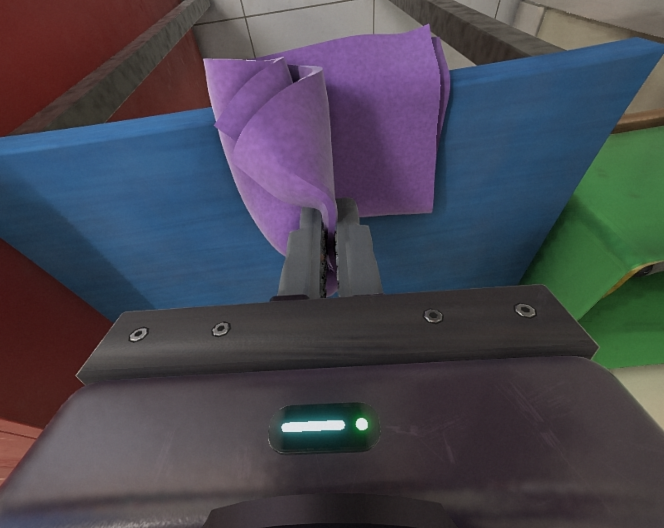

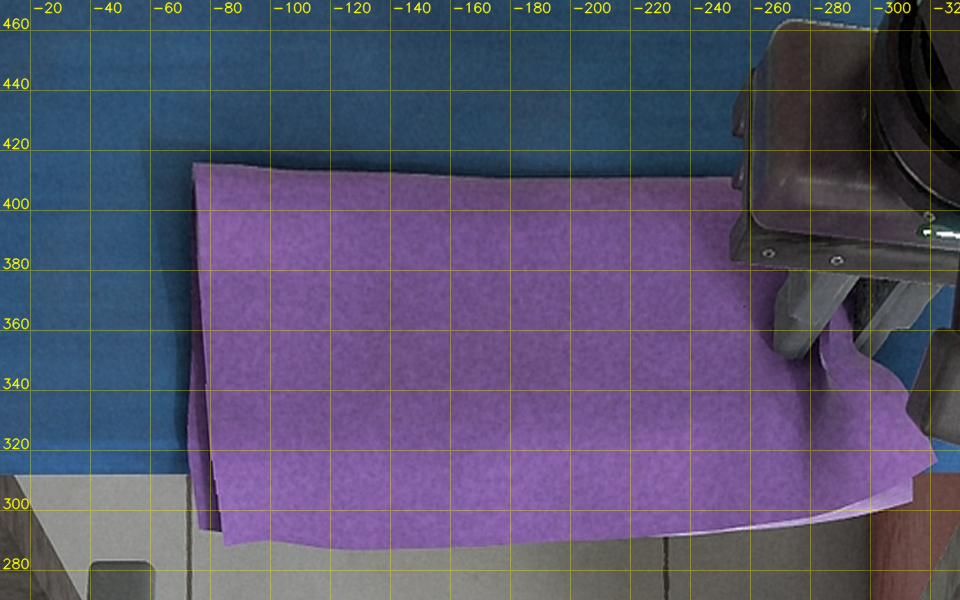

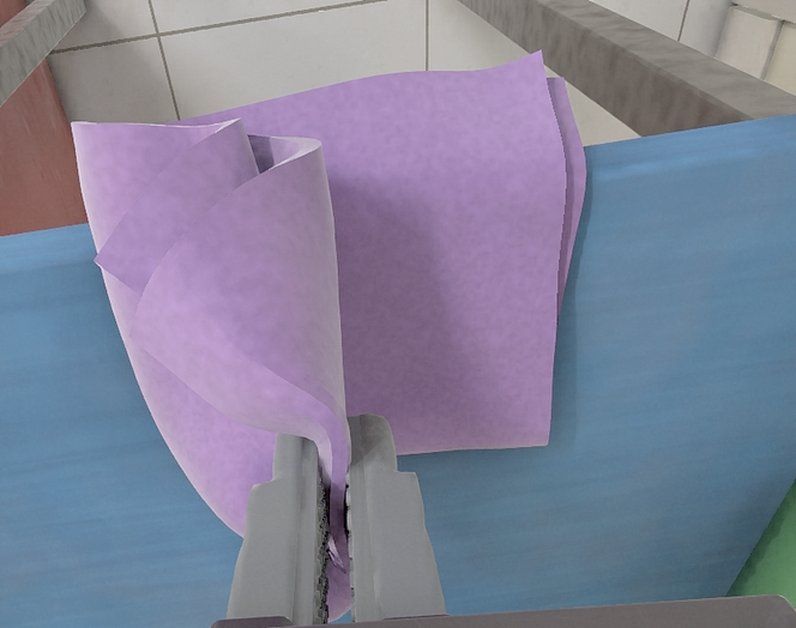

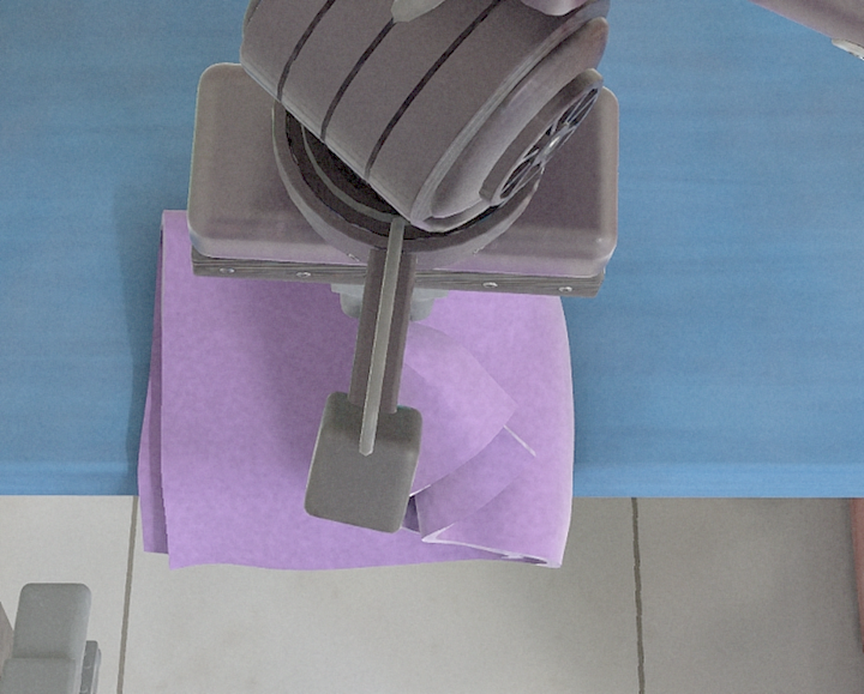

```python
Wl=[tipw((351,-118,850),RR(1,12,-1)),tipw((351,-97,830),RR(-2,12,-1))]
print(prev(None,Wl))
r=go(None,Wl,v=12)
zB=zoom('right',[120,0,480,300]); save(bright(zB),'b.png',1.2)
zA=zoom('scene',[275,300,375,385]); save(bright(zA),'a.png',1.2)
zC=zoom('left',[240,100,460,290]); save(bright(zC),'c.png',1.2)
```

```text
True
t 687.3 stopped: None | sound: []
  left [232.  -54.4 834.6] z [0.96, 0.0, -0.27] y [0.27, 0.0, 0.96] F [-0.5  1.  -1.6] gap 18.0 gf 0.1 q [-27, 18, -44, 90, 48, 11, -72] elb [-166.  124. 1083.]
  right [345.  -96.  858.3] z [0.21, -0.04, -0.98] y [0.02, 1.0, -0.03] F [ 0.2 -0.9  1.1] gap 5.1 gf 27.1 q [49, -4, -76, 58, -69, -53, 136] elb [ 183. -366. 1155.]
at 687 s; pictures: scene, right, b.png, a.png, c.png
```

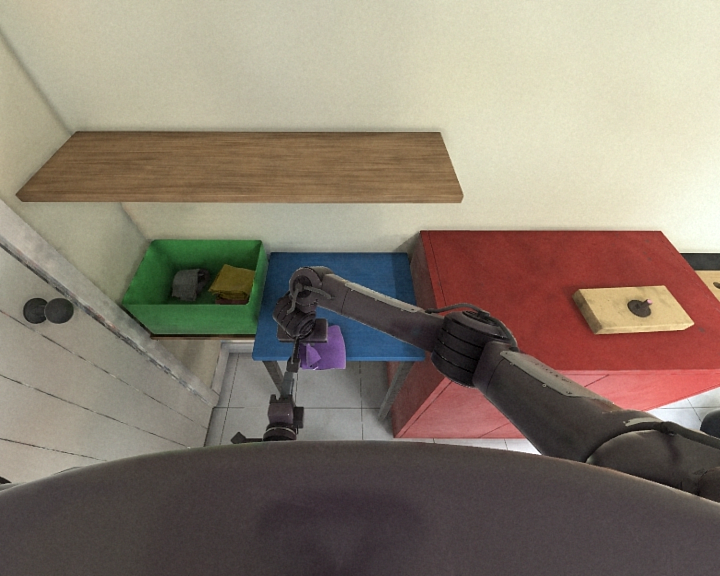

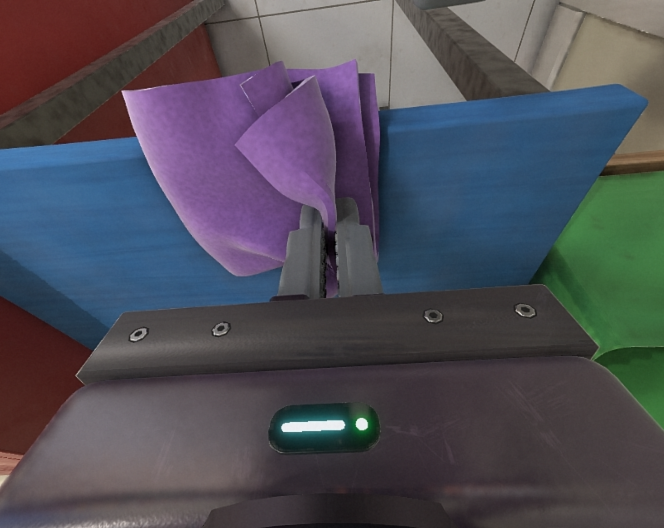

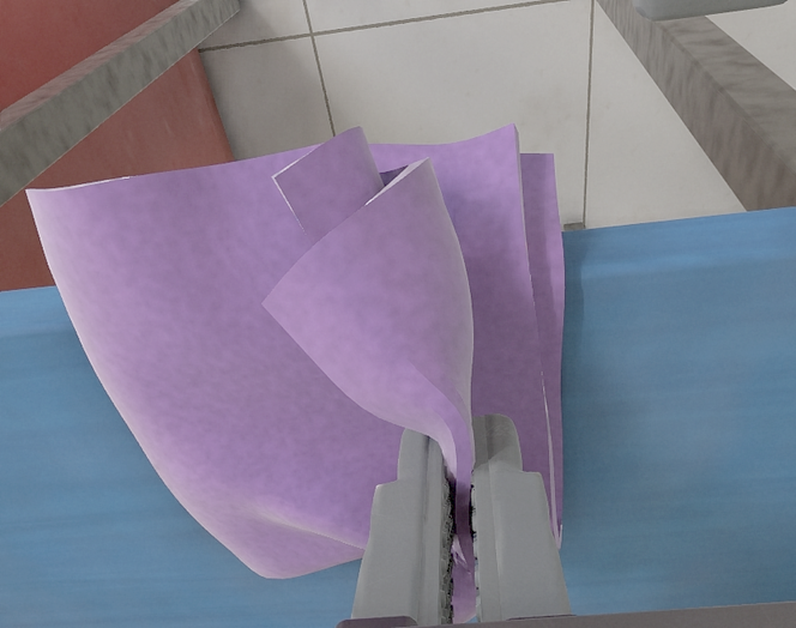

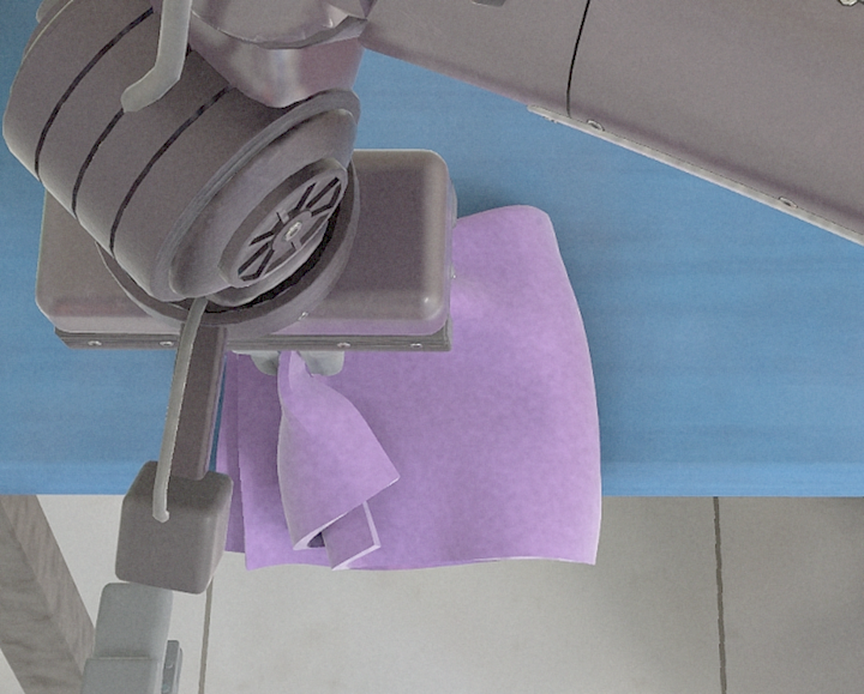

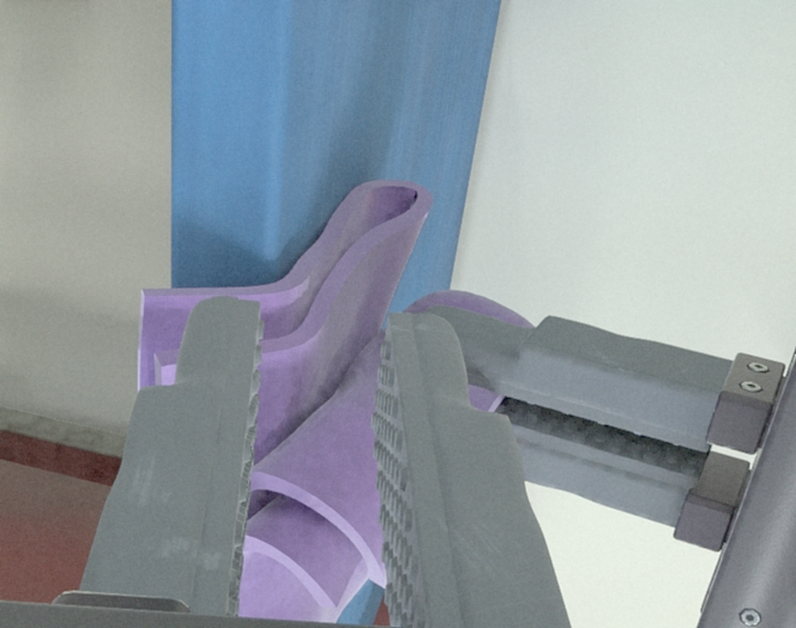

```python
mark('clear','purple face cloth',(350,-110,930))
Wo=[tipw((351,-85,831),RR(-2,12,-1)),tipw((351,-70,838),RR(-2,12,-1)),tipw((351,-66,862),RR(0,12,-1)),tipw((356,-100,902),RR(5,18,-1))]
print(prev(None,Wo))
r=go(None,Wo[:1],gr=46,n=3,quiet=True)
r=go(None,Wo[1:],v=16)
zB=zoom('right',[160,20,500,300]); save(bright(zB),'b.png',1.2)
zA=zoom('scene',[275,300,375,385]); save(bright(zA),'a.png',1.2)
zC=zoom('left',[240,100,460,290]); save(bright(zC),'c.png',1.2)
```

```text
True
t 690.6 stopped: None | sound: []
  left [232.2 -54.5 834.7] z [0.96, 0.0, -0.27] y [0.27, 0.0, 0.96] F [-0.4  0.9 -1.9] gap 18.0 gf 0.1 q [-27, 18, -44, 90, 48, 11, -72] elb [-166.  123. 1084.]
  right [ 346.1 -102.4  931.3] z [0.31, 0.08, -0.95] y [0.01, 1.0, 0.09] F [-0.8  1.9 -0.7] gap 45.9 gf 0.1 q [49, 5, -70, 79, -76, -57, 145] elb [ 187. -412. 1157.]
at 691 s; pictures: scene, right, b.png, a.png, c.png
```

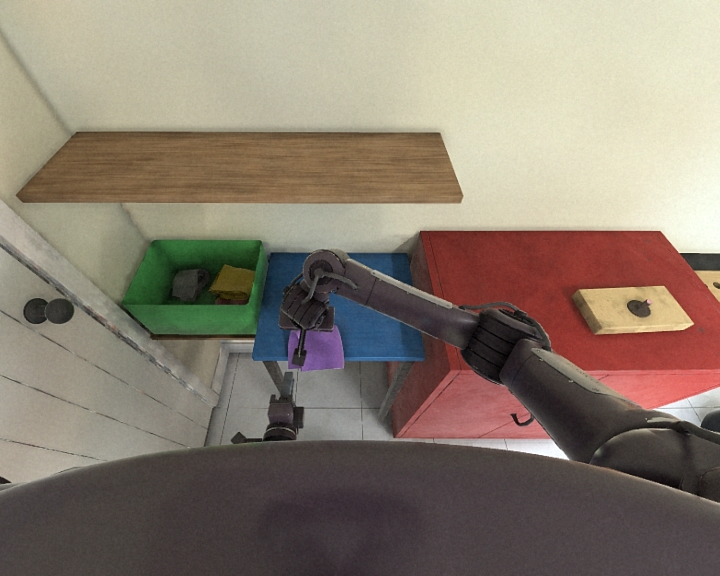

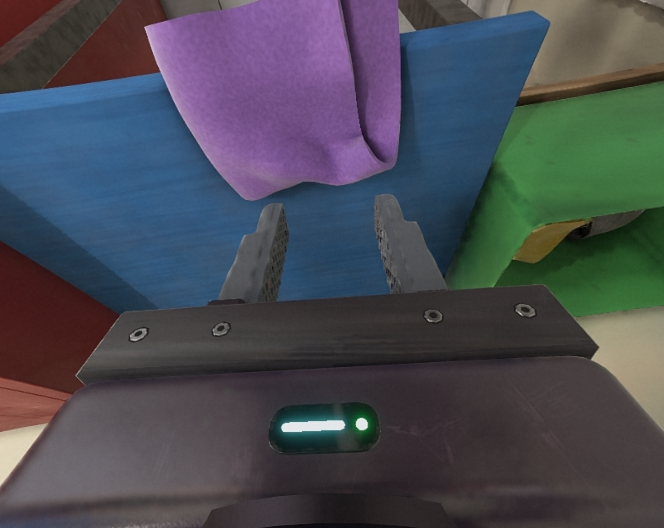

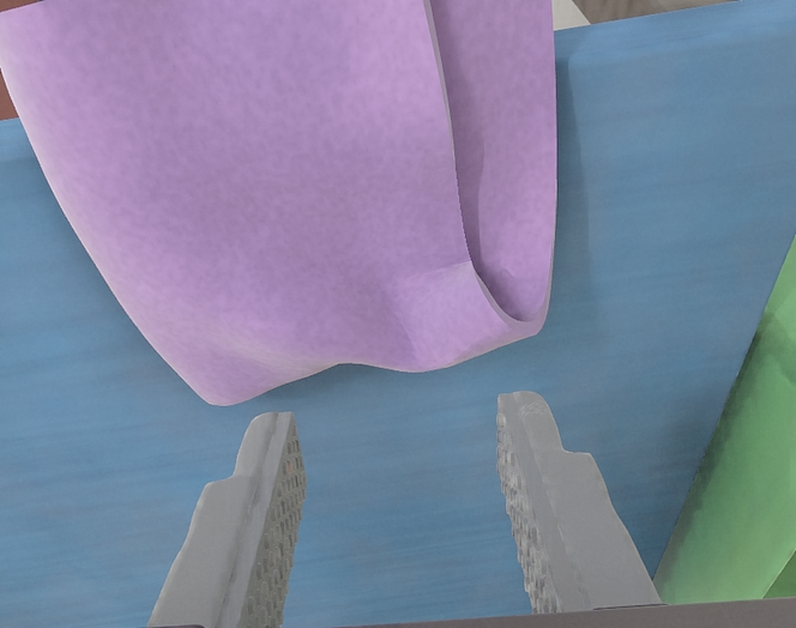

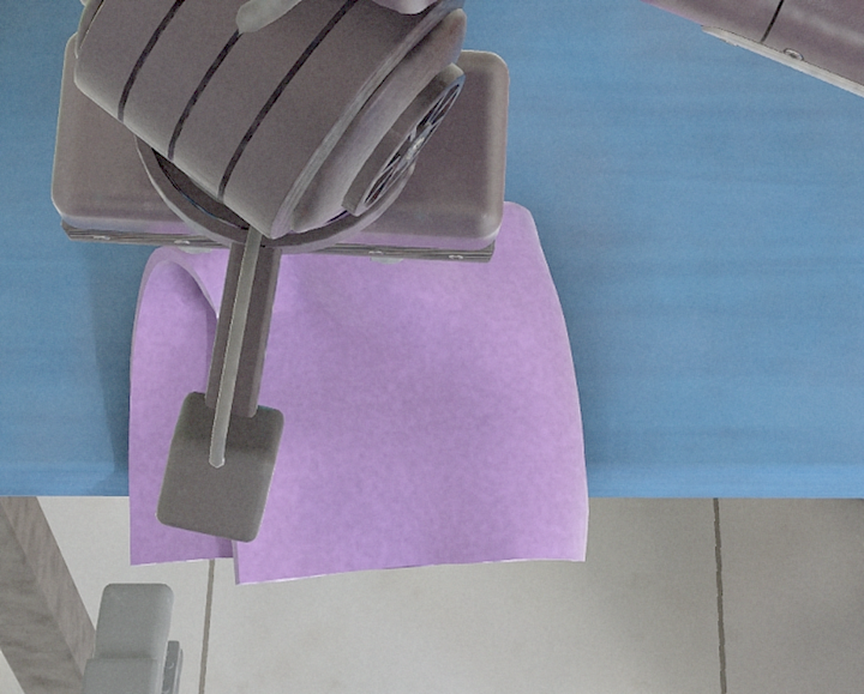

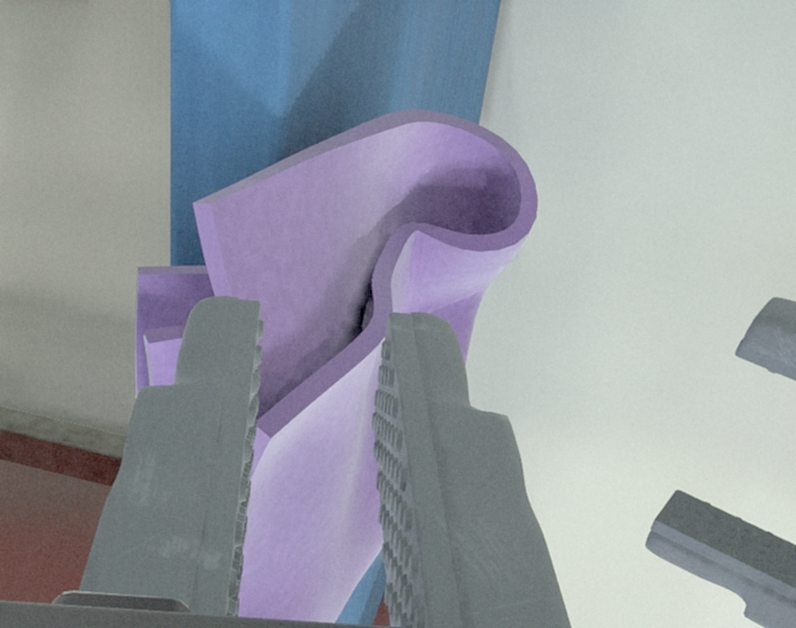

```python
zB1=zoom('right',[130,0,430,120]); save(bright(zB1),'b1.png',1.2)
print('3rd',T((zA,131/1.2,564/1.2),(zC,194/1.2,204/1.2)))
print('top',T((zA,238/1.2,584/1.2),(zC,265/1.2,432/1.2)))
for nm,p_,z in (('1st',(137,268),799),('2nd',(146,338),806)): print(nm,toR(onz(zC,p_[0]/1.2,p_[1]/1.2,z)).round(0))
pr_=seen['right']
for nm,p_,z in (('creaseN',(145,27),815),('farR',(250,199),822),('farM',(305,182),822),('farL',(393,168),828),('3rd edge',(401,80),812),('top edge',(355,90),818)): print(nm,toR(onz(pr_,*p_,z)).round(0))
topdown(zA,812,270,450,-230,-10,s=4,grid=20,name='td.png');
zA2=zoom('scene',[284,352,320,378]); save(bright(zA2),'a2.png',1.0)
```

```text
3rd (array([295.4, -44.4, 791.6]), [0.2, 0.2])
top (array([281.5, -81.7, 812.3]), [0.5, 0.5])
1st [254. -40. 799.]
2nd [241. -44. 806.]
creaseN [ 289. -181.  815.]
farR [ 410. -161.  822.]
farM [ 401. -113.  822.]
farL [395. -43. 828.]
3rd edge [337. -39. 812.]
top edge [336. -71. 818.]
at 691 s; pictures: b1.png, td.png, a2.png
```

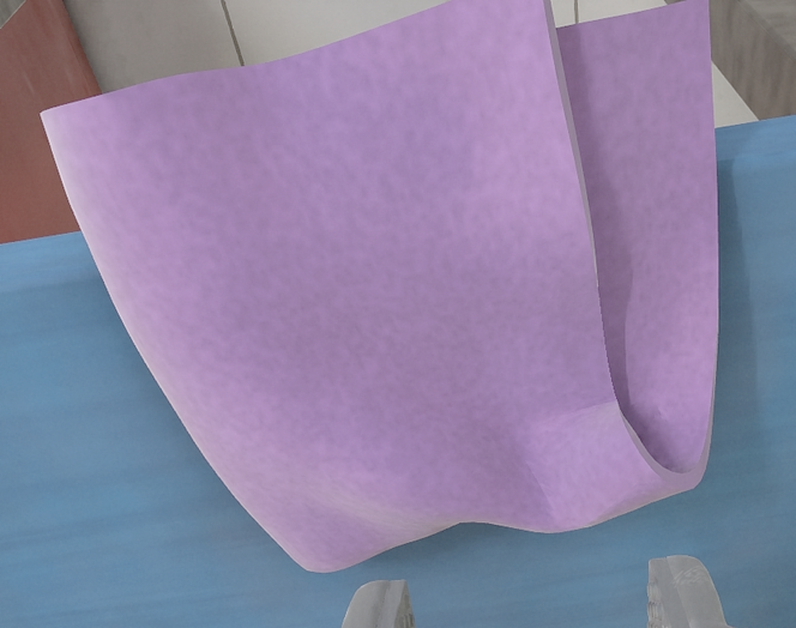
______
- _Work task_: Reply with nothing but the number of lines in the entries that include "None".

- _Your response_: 7